His opposition to the US-led Madrid peace process as deputy foreign minister made him persona non grata at the State Department

ed note–in light of what is going on now and what has been taking place ever since a certain real estate developer from NY named Donald J. Trump announced his intention to seek the Presidency, pieces such as this are of VITAL IMPORTANCE in understanding the political machinations taking place on the part of organized Jewish interests in trying to undo Trump’s plans for ‘peace’ in the Middle East, and, just as importantly, the fact that the same primary characters–Netanyahu–who moved against another president using his office to advance a ‘peace deal’–George H.W. Bush–are involved as well.

 

Times of Israel

When a president dies, the tendency is to put aside long-simmering resentments and consider the wholeness of his record.

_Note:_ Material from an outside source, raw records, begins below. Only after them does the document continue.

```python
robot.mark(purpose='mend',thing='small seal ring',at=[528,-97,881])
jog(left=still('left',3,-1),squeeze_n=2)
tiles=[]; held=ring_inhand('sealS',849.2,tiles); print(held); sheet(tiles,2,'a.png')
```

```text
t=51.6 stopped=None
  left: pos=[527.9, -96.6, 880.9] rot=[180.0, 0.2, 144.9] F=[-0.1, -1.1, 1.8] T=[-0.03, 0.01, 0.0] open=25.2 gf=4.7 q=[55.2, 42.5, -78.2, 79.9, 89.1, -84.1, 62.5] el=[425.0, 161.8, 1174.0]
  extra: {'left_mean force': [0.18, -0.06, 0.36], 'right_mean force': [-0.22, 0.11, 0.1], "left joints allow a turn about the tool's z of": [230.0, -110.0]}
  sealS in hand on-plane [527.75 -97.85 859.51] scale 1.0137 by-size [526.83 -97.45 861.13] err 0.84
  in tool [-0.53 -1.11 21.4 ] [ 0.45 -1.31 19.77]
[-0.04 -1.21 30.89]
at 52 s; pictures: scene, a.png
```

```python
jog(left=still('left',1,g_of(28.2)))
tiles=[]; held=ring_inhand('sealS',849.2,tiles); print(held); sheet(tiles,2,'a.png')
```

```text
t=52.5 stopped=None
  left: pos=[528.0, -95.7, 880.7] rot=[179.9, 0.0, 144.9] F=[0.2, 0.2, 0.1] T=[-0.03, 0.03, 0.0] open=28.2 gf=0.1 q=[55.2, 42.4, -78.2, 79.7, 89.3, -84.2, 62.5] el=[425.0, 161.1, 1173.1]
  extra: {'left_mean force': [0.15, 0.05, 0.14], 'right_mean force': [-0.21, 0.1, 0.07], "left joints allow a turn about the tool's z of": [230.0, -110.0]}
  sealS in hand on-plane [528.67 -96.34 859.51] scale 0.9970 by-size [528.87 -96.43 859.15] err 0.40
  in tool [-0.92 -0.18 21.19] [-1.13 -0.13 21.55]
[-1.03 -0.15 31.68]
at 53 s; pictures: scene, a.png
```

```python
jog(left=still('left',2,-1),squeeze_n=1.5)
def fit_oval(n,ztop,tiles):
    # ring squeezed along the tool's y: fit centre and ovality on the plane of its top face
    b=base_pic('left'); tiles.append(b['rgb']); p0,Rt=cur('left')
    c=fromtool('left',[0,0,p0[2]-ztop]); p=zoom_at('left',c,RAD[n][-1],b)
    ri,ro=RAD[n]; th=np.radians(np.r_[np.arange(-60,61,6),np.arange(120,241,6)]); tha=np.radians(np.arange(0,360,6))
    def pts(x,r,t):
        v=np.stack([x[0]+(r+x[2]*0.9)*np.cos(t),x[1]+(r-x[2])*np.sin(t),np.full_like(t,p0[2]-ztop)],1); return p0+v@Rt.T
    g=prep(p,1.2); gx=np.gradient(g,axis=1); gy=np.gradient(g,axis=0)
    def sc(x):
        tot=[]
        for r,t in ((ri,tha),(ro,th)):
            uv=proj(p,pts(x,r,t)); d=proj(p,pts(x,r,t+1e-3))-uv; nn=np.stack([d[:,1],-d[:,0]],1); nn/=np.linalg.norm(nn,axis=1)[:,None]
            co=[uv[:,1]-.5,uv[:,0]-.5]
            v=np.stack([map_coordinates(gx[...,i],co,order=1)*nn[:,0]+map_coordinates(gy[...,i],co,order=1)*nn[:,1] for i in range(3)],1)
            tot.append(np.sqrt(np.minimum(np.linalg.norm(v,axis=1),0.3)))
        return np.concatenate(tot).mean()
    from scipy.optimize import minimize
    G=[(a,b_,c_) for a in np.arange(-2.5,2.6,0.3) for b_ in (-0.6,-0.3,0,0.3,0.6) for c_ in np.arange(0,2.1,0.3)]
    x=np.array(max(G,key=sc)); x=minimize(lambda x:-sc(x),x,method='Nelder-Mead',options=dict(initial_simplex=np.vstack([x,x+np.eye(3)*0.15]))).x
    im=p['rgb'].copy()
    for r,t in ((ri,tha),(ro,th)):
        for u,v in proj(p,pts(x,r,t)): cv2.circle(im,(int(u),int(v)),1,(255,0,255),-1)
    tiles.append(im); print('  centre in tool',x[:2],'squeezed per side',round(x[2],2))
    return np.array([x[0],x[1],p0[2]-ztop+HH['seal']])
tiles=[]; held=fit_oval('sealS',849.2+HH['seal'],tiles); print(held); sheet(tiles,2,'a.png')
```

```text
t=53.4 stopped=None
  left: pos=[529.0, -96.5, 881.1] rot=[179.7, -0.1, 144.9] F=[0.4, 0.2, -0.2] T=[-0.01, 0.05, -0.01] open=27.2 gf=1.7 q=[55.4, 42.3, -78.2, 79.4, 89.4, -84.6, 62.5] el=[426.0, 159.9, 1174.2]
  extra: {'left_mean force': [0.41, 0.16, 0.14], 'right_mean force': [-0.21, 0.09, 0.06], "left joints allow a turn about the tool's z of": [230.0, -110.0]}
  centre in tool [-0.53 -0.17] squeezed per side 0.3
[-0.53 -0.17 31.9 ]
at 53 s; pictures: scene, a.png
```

So it was when Prime Minister Benjamin Netanyahu remembered George Herbert Walker Bush, who died last week at 94.

Despite the tense relationship with Israel that was a hallmark of Bush’s single term, the prime minister praised the late president for things that a younger Netanyahu fiercely opposed.

‘We in Israel will always remember his commitment to Israel’s security, his decisive victory over Saddam Hussein, his important contribution to the liberation of Soviet Jewry, his support for the rescue of Ethiopian Jewry, as well as his efforts to advance peace in the Middle East at the Madrid Peace Conference,’ Netanyahu said at the launch of Sunday’s Cabinet meeting.

In real time however, Netanyahu, a deputy foreign minister during much of Bush’s 1989-93 term, had a real problem with two of the Bush agenda items he now praises- 

1. How Bush handled the first Gulf War,

and–

2. The demands he put on Israel at the Madrid Peace Conference.

Netanyahu’s opposition to the Madrid process made him persona non grata at the State Department.

Still, his praise for the process this week is not so much a matter of polite hypocrisy but a signal of how he has evolved: The principles underpinning Madrid now inform Netanyahu’s approach to peacemaking.

Netanyahu was the most outspoken member of Prime Minister Yitzhak Shamir’s government opposing the request from the Bush administration not to retaliate should Saddam Hussein provoke Israel after Bush pledged to drive Saddam out of Kuwait. Netanyahu said it was a “certainty” that Israel would retaliate.

After US forces launched their war to oust Saddam and the Iraqi dictator launched missiles at Tel Aviv, Shamir decided to heed Bush and the US president later thanked him for his restraint. Netanyahu was vindicated somewhat when Israeli military analysts came to believe that reticence to retaliate during the Gulf War emboldened Hezbollah to strike Israeli targets in subsequent years.

Bush also leveraged the US victory over Saddam in getting Shamir to send a delegation to the Madrid talks. Shamir hated the idea of the talks, so much so that he sidelined his actual foreign minister, David Levy, who was open to the talks, and instead made a star of Netanyahu, who was relentless in his criticism of not just the talks but of their land-for-peace premise.

Bush’s Secretary of State, James Baker, was so frustrated with what he perceived to be Netanyahu’s obstructionism that he banned him from the State Department.

The Madrid talks led to the Oslo process, which launched direct Israeli-Palestinian negotiations.

Netanyahu built much of his subsequent career on saying that Oslo was a mistake because it promised the transfer of critical territory to an entity that Israel could not trust to secure it.

It’s an outlook that has helped get Netanyahu elected four times as prime minister.

Instead, in recent years he has favored a multilateral peace that includes all major Arab players in the region. He relies on Saudi Arabia to bring others into the process and builds towards a ‘final status’ plan through regional cooperation. Key to Netanyahu’s approach is that the Palestinians do not have the power to prevent other Israeli-Arab talks from advancing.

If that sounds familiar, it should: Bush 41 suggested something similar in a familiar context.

‘What we envision is a process of direct negotiations proceeding along two tracks — one between Israel and the Arab states, the other between Israel and the Palestinians,” Bush said at the opening of the Madrid peace parley on Oct. 30, 1991. “This conference cannot impose a settlement on the participants or veto agreements.’